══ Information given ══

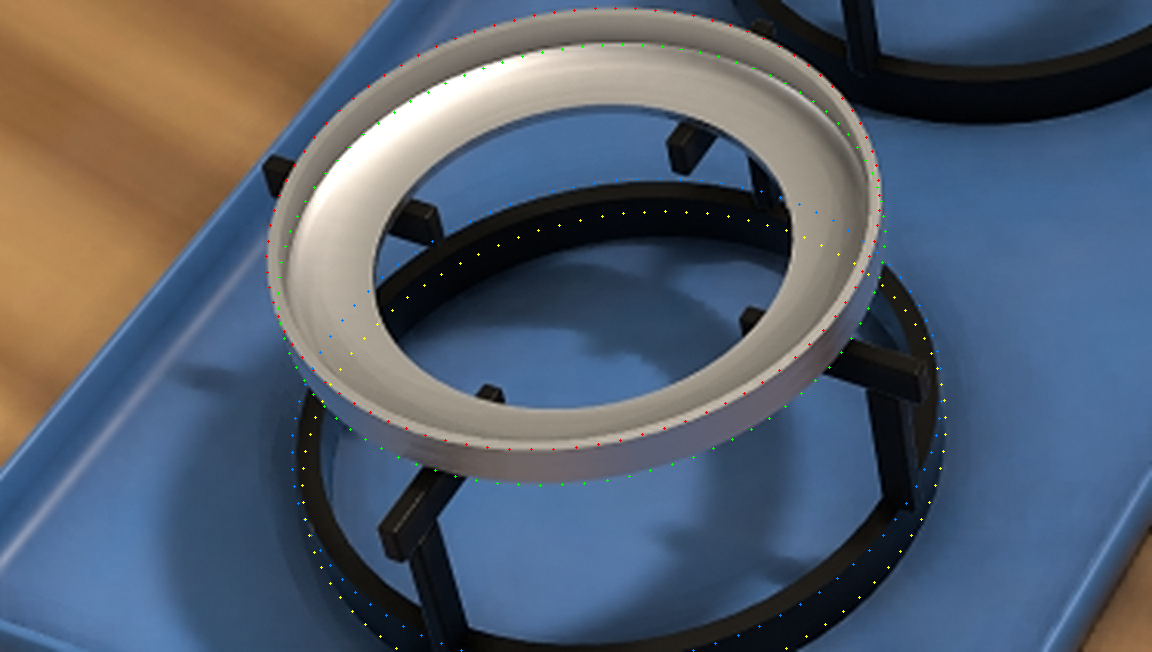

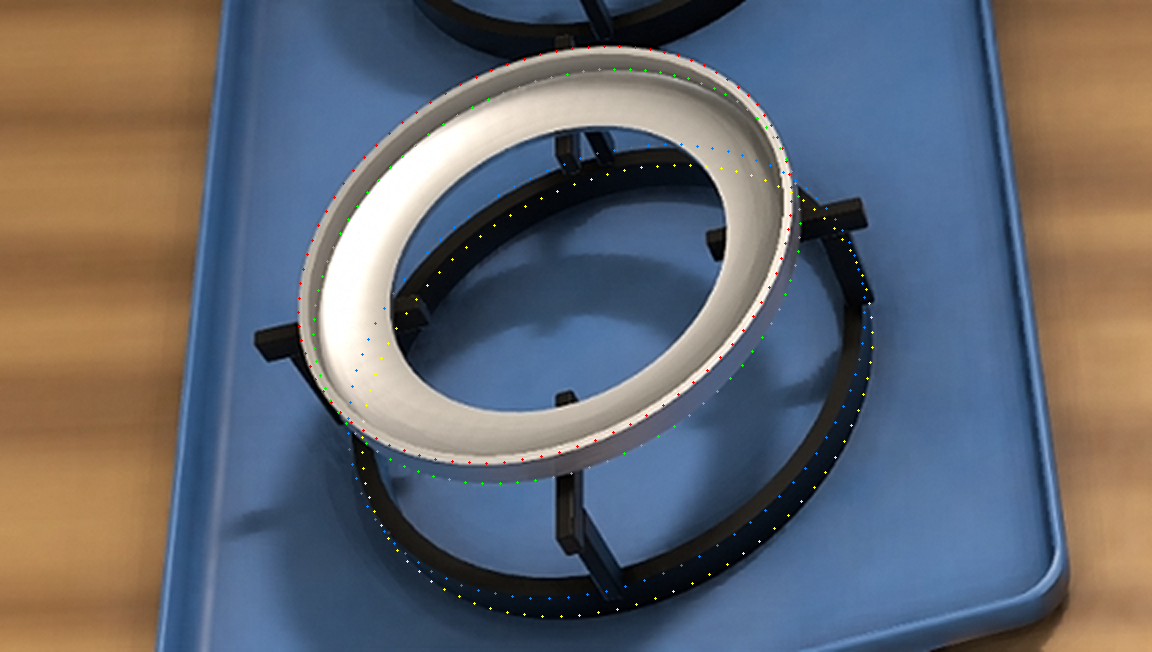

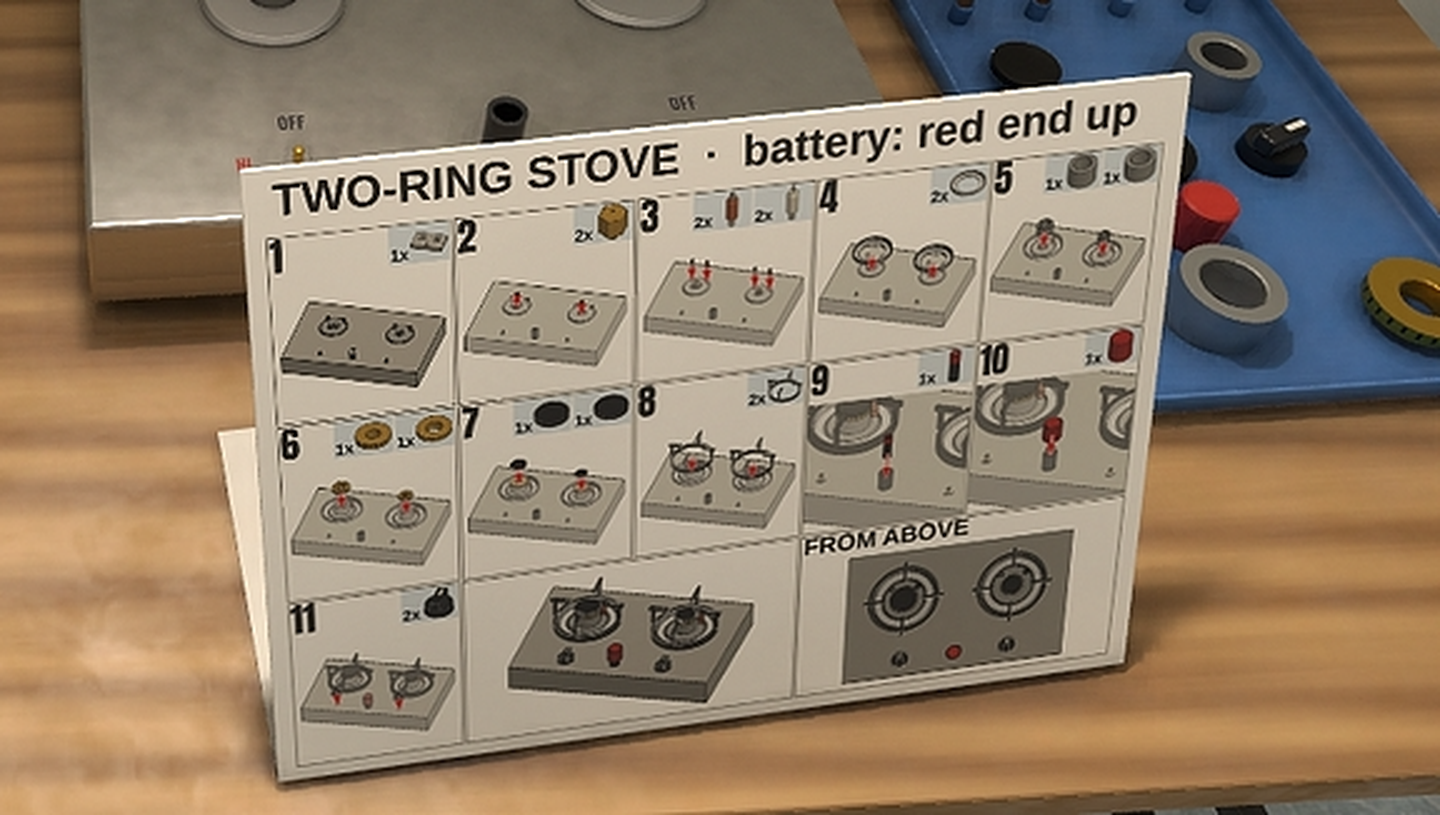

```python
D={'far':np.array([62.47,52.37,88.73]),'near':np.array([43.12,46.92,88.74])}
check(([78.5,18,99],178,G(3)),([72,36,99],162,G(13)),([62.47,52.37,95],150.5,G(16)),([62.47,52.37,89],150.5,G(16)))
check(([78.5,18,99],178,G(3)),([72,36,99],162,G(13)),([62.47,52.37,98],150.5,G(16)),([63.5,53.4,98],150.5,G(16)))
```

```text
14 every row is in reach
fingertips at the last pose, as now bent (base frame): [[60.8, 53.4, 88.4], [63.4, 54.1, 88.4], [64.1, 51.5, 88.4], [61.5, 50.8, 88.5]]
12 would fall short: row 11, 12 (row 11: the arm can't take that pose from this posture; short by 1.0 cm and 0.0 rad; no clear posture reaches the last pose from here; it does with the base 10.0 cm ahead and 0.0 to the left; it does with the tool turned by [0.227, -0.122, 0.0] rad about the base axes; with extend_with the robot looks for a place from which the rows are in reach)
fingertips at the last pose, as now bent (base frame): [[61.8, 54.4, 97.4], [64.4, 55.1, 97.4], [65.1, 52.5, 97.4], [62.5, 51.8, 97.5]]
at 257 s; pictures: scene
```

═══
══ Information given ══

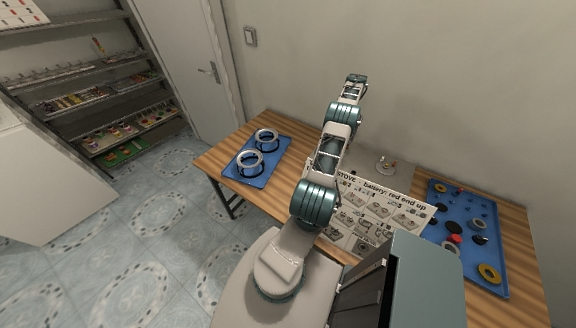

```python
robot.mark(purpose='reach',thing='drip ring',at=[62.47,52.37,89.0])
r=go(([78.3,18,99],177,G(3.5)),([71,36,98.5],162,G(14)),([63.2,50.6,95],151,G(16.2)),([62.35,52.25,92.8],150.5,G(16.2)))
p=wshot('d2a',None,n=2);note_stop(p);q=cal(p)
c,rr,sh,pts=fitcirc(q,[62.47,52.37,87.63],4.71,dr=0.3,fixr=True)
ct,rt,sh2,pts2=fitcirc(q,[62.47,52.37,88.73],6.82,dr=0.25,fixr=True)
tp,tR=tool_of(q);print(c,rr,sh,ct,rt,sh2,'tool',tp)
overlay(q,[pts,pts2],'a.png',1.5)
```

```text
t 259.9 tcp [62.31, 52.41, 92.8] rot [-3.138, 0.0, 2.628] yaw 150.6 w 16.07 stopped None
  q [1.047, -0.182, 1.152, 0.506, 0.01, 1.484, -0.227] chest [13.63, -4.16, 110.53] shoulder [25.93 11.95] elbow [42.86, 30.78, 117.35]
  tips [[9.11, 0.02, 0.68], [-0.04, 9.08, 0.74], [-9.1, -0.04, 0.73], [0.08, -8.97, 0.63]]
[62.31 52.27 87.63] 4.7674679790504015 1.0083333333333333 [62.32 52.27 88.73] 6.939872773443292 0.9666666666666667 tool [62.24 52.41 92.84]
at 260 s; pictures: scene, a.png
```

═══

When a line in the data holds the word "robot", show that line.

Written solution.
12 would fall short: row 11, 12 (row 11: the arm can't take that pose from this posture; short by 1.0 cm and 0.0 rad; no clear posture reaches the last pose from here; it does with the base 10.0 cm ahead and 0.0 to the left; it does with the tool turned by [0.227, -0.122, 0.0] rad about the base axes; with extend_with the robot looks for a place from which the rows are in reach)
robot.mark(purpose='reach',thing='drip ring',at=[62.47,52.37,89.0])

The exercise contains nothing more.